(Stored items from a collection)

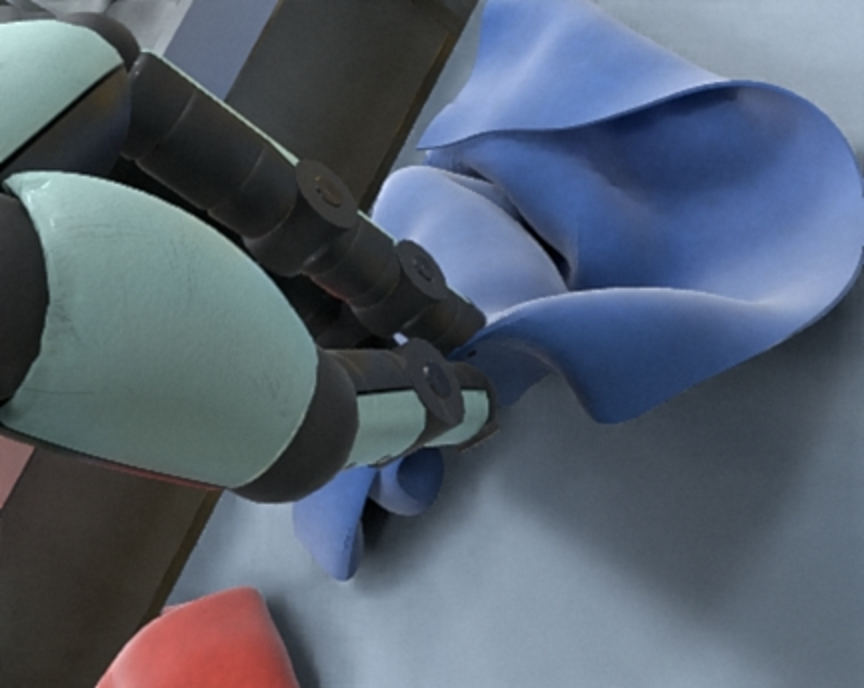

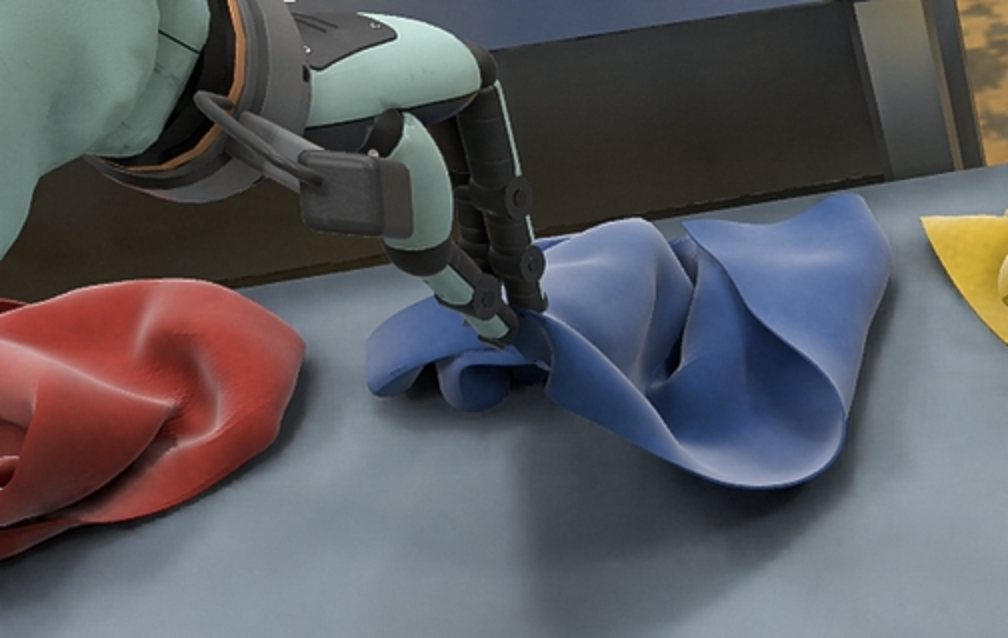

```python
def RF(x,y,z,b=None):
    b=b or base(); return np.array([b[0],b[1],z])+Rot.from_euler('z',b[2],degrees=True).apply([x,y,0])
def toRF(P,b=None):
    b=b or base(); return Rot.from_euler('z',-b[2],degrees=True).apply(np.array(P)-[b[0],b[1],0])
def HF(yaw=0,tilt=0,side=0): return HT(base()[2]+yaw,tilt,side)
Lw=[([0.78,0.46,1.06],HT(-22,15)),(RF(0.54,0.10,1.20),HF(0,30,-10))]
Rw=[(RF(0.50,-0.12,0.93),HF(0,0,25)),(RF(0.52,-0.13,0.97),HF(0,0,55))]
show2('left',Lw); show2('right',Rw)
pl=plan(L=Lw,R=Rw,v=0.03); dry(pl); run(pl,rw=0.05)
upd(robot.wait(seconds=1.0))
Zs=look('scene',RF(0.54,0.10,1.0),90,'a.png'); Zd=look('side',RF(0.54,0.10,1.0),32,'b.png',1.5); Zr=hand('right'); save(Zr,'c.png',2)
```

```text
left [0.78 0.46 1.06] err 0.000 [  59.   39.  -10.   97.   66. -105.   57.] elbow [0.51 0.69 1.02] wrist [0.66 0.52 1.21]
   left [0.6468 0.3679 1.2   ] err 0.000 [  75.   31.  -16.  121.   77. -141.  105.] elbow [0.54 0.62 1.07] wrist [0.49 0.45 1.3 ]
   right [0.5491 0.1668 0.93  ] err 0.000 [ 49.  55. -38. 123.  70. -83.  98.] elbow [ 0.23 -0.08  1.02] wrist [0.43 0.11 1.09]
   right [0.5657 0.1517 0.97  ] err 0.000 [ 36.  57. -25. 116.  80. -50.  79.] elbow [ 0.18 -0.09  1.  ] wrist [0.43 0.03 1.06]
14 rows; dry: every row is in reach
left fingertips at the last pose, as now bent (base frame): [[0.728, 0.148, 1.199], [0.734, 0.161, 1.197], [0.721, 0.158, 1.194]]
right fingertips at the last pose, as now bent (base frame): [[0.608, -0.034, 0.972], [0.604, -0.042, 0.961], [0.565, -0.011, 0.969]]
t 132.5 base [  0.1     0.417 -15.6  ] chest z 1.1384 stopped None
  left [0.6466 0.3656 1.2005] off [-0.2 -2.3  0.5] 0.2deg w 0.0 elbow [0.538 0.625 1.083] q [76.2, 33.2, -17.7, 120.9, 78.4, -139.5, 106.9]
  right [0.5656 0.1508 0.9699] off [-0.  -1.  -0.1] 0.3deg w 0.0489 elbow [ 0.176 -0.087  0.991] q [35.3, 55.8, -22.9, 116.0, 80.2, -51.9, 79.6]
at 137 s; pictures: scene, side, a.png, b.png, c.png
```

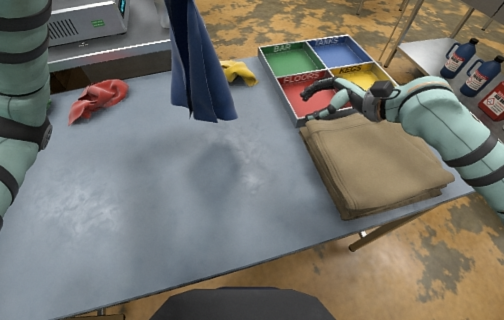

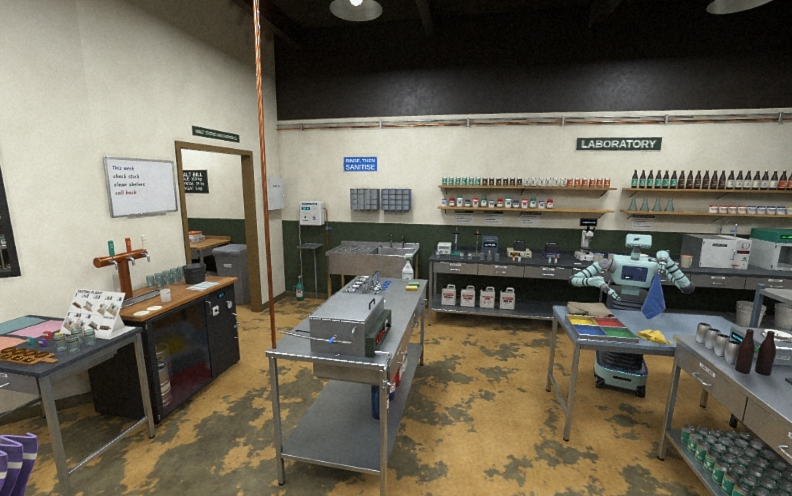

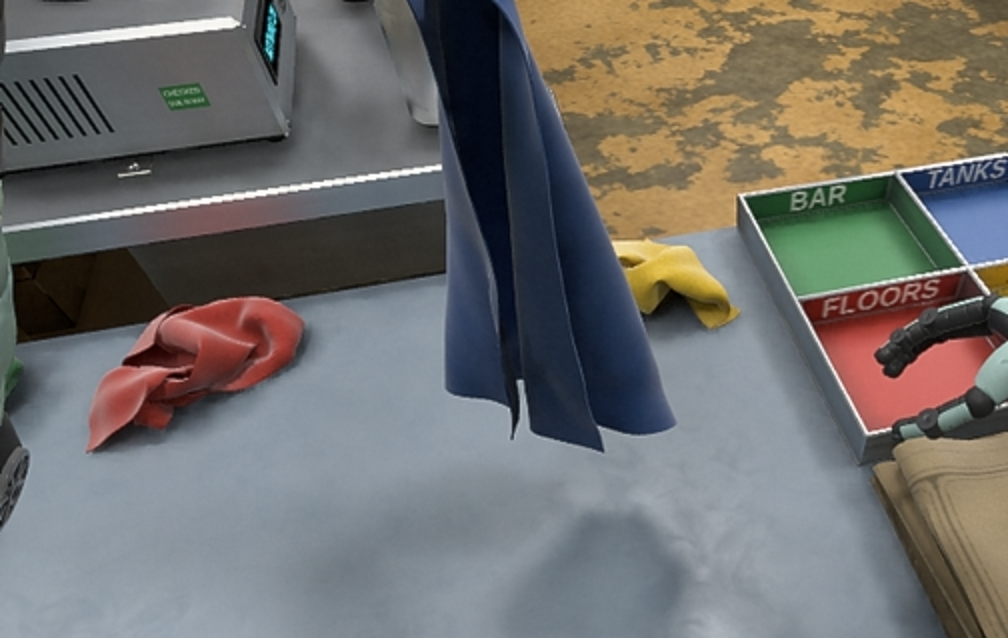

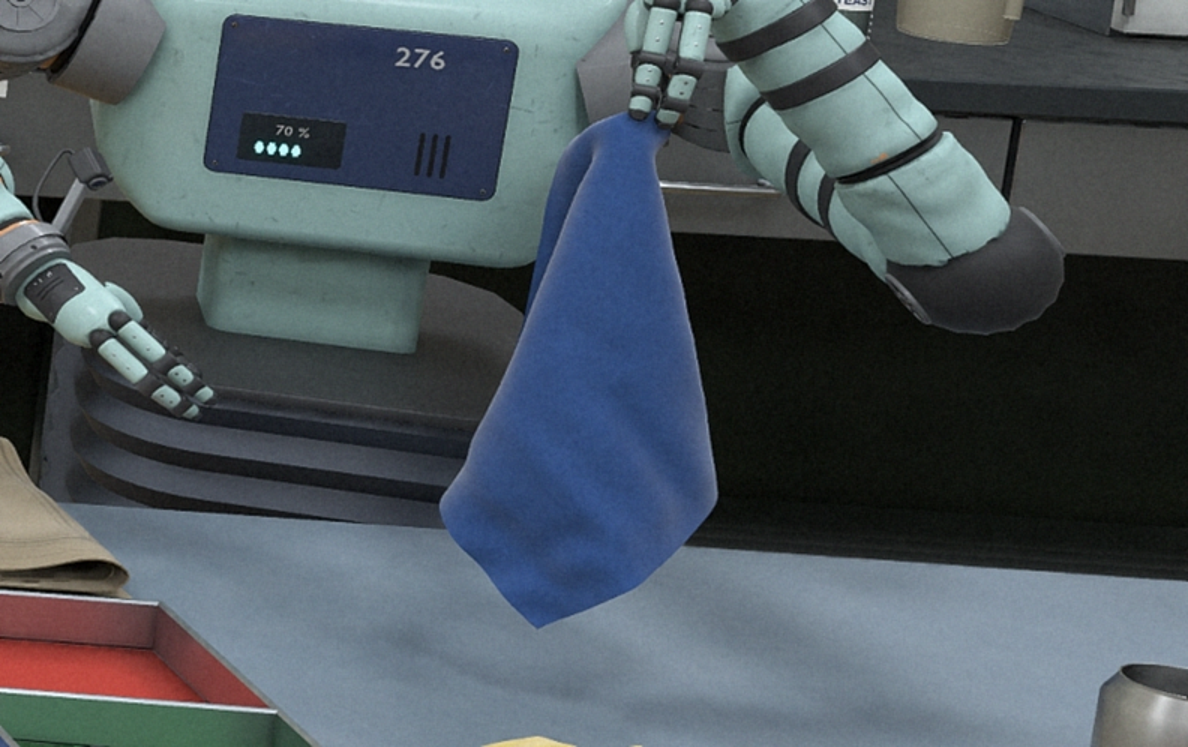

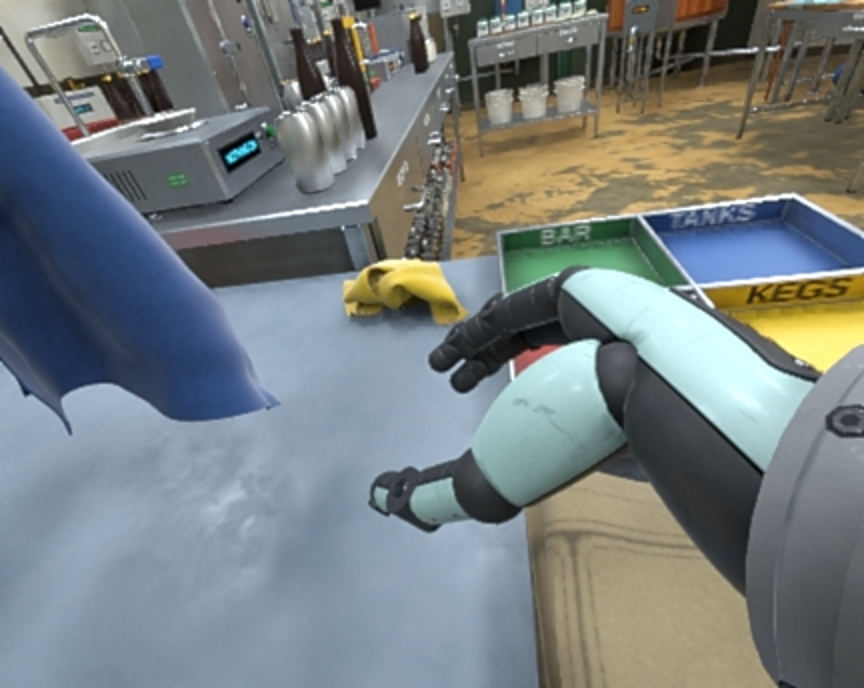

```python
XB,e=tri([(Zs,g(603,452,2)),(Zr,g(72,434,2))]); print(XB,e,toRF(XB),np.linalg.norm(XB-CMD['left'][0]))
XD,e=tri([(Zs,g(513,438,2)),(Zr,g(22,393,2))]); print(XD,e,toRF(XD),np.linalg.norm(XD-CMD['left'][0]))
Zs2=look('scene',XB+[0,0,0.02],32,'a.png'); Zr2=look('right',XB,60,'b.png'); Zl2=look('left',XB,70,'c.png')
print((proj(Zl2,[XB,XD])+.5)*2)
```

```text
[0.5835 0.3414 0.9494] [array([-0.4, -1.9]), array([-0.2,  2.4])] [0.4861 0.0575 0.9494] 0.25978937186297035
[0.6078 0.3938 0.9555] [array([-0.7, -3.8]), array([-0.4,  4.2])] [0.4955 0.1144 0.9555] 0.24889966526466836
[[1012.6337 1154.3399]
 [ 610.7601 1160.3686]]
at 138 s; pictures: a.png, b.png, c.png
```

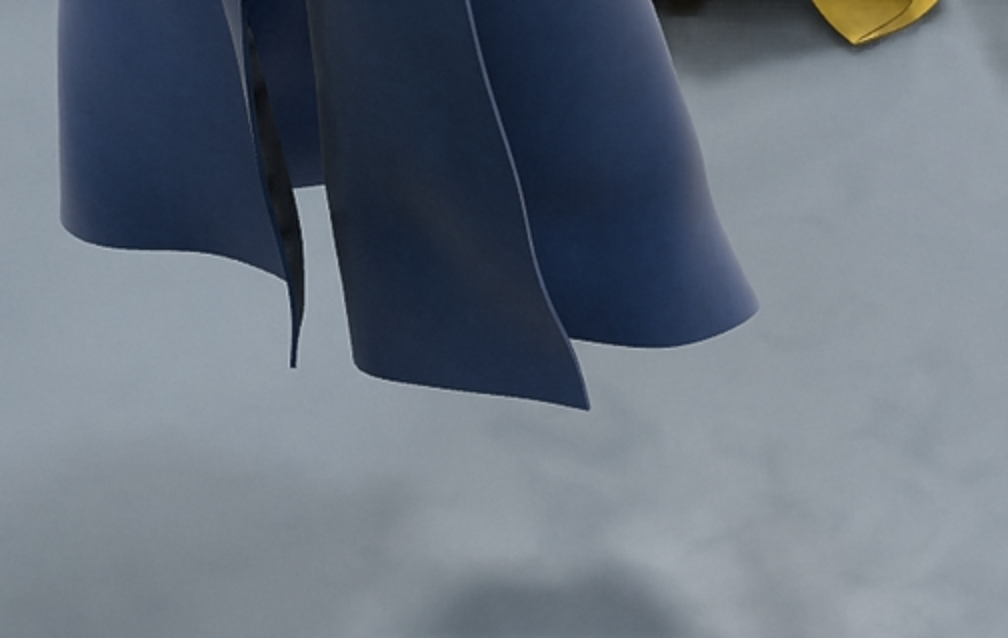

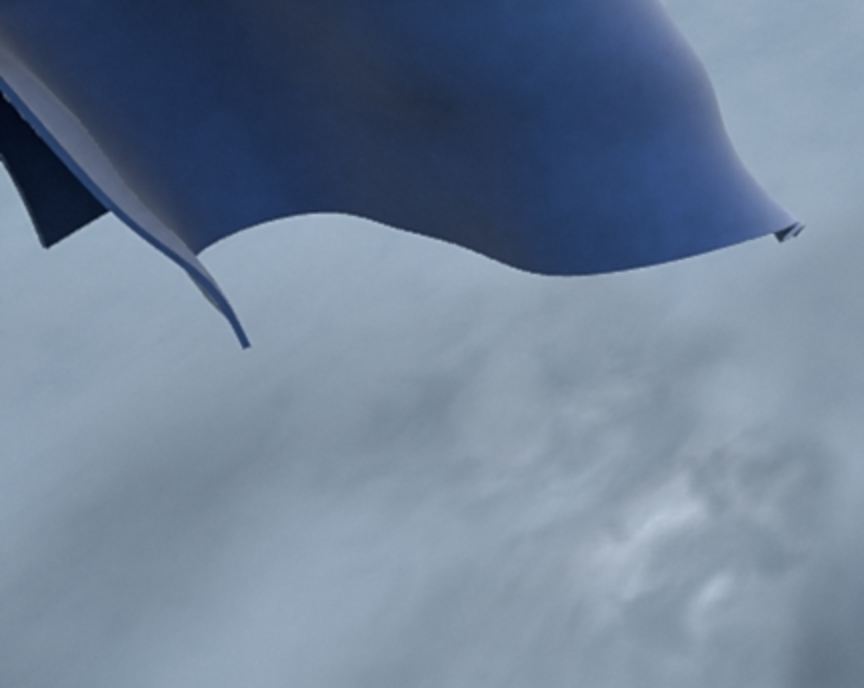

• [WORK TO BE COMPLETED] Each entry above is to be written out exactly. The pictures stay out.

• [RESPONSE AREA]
```python
def RF(x,y,z,b=None):
    b=b or base(); return np.array([b[0],b[1],z])+Rot.from_euler('z',b[2],degrees=True).apply([x,y,0])
def toRF(P,b=None):
    b=b or base(); return Rot.from_euler('z',-b[2],degrees=True).apply(np.array(P)-[b[0],b[1],0])
def HF(yaw=0,tilt=0,side=0): return HT(base()[2]+yaw,tilt,side)
Lw=[([0.78,0.46,1.06],HT(-22,15)),(RF(0.54,0.10,1.20),HF(0,30,-10))]
Rw=[(RF(0.50,-0.12,0.93),HF(0,0,25)),(RF(0.52,-0.13,0.97),HF(0,0,55))]
show2('left',Lw); show2('right',Rw)
pl=plan(L=Lw,R=Rw,v=0.03); dry(pl); run(pl,rw=0.05)
upd(robot.wait(seconds=1.0))
Zs=look('scene',RF(0.54,0.10,1.0),90,'a.png'); Zd=look('side',RF(0.54,0.10,1.0),32,'b.png',1.5); Zr=hand('right'); save(Zr,'c.png',2)
```

```text
left [0.78 0.46 1.06] err 0.000 [  59.   39.  -10.   97.   66. -105.   57.] elbow [0.51 0.69 1.02] wrist [0.66 0.52 1.21]
   left [0.6468 0.3679 1.2   ] err 0.000 [  75.   31.  -16.  121.   77. -141.  105.] elbow [0.54 0.62 1.07] wrist [0.49 0.45 1.3 ]
   right [0.5491 0.1668 0.93  ] err 0.000 [ 49.  55. -38. 123.  70. -83.  98.] elbow [ 0.23 -0.08  1.02] wrist [0.43 0.11 1.09]
   right [0.5657 0.1517 0.97  ] err 0.000 [ 36.  57. -25. 116.  80. -50.  79.] elbow [ 0.18 -0.09  1.  ] wrist [0.43 0.03 1.06]
14 rows; dry: every row is in reach
left fingertips at the last pose, as now bent (base frame): [[0.728, 0.148, 1.199], [0.734, 0.161, 1.197], [0.721, 0.158, 1.194]]
right fingertips at the last pose, as now bent (base frame): [[0.608, -0.034, 0.972], [0.604, -0.042, 0.961], [0.565, -0.011, 0.969]]
t 132.5 base [  0.1     0.417 -15.6  ] chest z 1.1384 stopped None
  left [0.6466 0.3656 1.2005] off [-0.2 -2.3  0.5] 0.2deg w 0.0 elbow [0.538 0.625 1.083] q [76.2, 33.2, -17.7, 120.9, 78.4, -139.5, 106.9]
  right [0.5656 0.1508 0.9699] off [-0.  -1.  -0.1] 0.3deg w 0.0489 elbow [ 0.176 -0.087  0.991] q [35.3, 55.8, -22.9, 116.0, 80.2, -51.9, 79.6]
at 137 s; pictures: scene, side, a.png, b.png, c.png
```






```python
XB,e=tri([(Zs,g(603,452,2)),(Zr,g(72,434,2))]); print(XB,e,toRF(XB),np.linalg.norm(XB-CMD['left'][0]))
XD,e=tri([(Zs,g(513,438,2)),(Zr,g(22,393,2))]); print(XD,e,toRF(XD),np.linalg.norm(XD-CMD['left'][0]))
Zs2=look('scene',XB+[0,0,0.02],32,'a.png'); Zr2=look('right',XB,60,'b.png'); Zl2=look('left',XB,70,'c.png')
print((proj(Zl2,[XB,XD])+.5)*2)
```

```text
[0.5835 0.3414 0.9494] [array([-0.4, -1.9]), array([-0.2,  2.4])] [0.4861 0.0575 0.9494] 0.25978937186297035
[0.6078 0.3938 0.9555] [array([-0.7, -3.8]), array([-0.4,  4.2])] [0.4955 0.1144 0.9555] 0.24889966526466836
[[1012.6337 1154.3399]
 [ 610.7601 1160.3686]]
at 138 s; pictures: a.png, b.png, c.png
```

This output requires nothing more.